Epicuro afirma que, para ser feliz, basta satisfazer as nossas necessidades naturais, já que os prazeres não naturais são ilimitados, poços sem fundo que aumentam constantemente suas exigências e, assim, nunca trazem plena satisfação. Por isso, muitas vezes provocam infelicidade, pois despertam o canto da sereia de querer sempre mais e mais. Ele defende que a busca da felicidade seja trilhada na prática da virtude. Para os estoicos, a virtude é, por si mesma, a felicidade, sobretudo a moderação, pois quem a abraça põe rédeas nos desejos, que são infinitos.

O Cristianismo, manipulado pelas elites feudais e, mais tarde, capitalistas, transferiu a felicidade da Terra para as esferas celestiais. Há que suportar o sofrimento nesta vida para merecer o Paraíso… O capitalismo, sem descartar a religião, decidiu antecipar para esta vida, aos seus eleitos (os que possuem riqueza), as delícias paradisíacas. Assim, o consumismo, perfumado de hedonismo, suscita a ilusão de que todos os nossos desejos podem ser satisfeitos… basta ter dinheiro!

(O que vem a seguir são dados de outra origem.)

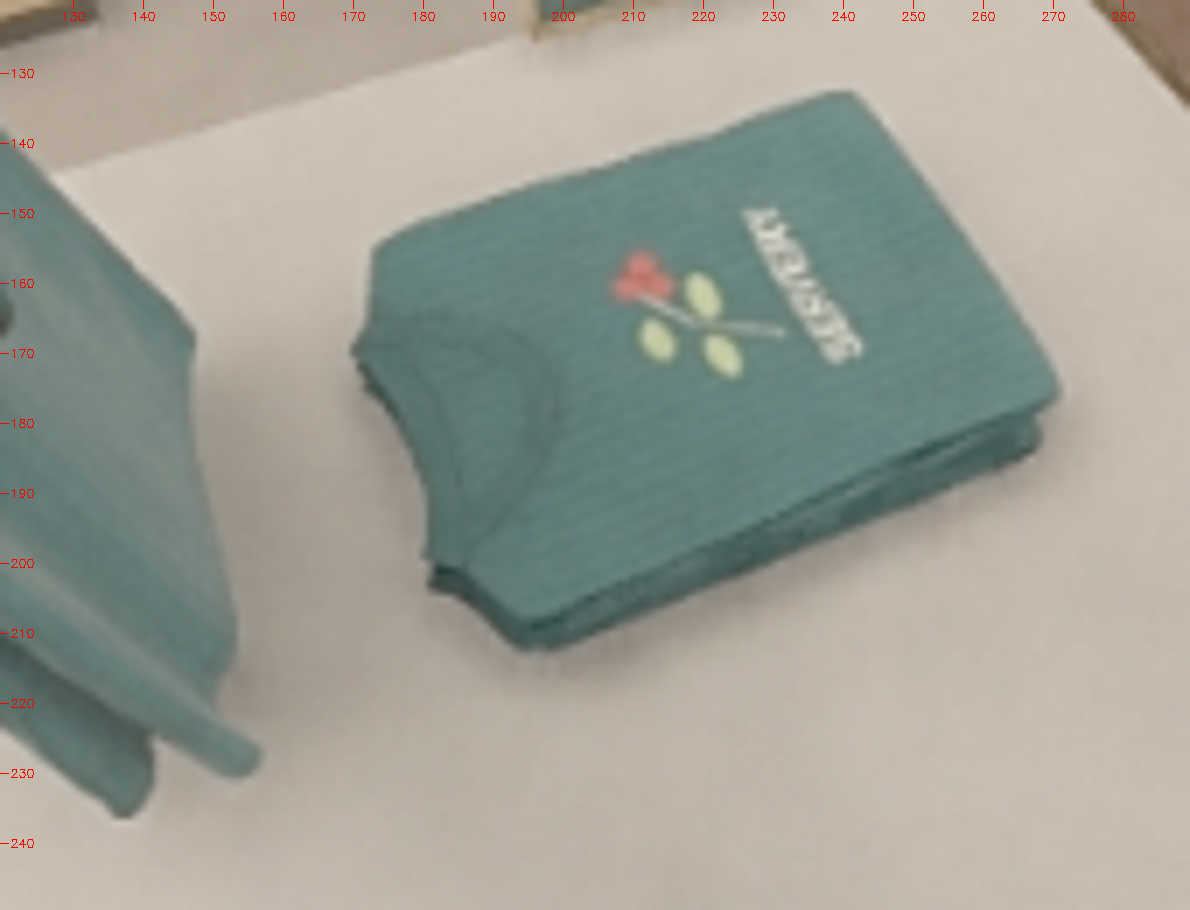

Muitos filósofos, como Aristóteles, advogam que uma das condições prioritárias para ser feliz é ter amigos e amigas. Amplie-se o conceito para relações sociais de cumplicidade, valores e ideais. É aqui que a porca torce o rabo. Os novos avanços técnicos e científicos, como as redes digitais, promovem a atomização dos indivíduos e esgarçam os vínculos de solidariedade e sociabilidade. O contato pessoal é substituído pelo isolamento na “bolha”; o diálogo, pelo monólogo; a reflexão, à simples reprodução de mensagens. Ali na janela eletrônica exacerbam-se o individualismo e o narcisismo, a ponto de bandidos notórios não relutarem em expor os requintes que desfrutam como resultado de seus crimes.

A cultura consumista, inerente ao capitalismo, impõe mais que o prazer como simulacro de felicidade. Acresce o dever: há que ser belo, esbelto e, se possível, ter milhões de seguidores nas redes digitais.

No livro “Le bonheur paradoxal” (Paris, Gallimard, 2006), o sociólogo G. Lipovetsky mostra que o viver bem (não confundir com o “bem viver” dos indígenas andinos) é a nova religião de nossas sociedades democráticas. Transformou-se mesmo numa espécie de tirania! Converteu-se num ideal exaltado e cantado em prosa e verso em todos os ambientes.

Em suma, o hiperconsumo é apresentado, hoje, como o caminho mais viável à felicidade. Adicione-se a isso a boa saúde, a ausência de desgraça ou sofrimento e o bem-estar. E, como cereja do bolo, o poder, qualquer que seja ele.

Ora, a busca desse “ideal” em uma sociedade tão desigual desencadeia uma frenética concorrência. As pessoas que se deixam impregnar dessa necrocultura, sofrem da profunda angústia provocada pelo medo de “falhar”. Medo de empobrecer; medo de engordar; medo de não serem valorizadas; medo de serem deslocadas do foco de atenção etc. Haja terapia, autoajuda, patologias físicas e mentais: úlcera, infarto, depressão…

Como escapar desse círculo infernal e alcançar a felicidade? Não vejo outro caminho senão a mudança de valores. Evitar a inveja e aprofundar o desapego. Passar da competitividade à solidariedade; do barulho ao silêncio; do individualismo à amorosidade; do exibicionismo à modéstia. Ter boas amizades e aprender o mais difícil: a gostar de si mesmo.

Mas, o que é a felicidade? É a plenitude de espírito, quando se é capaz de prescindir de todos os bens exteriores. Que o digam os místicos!

Frei Betto é escritor, autor de “Felicidade foi-se embora?”, em parceria com Leonardo Boff e Mário Sérgio Cortella (Vozes), entre outros livros.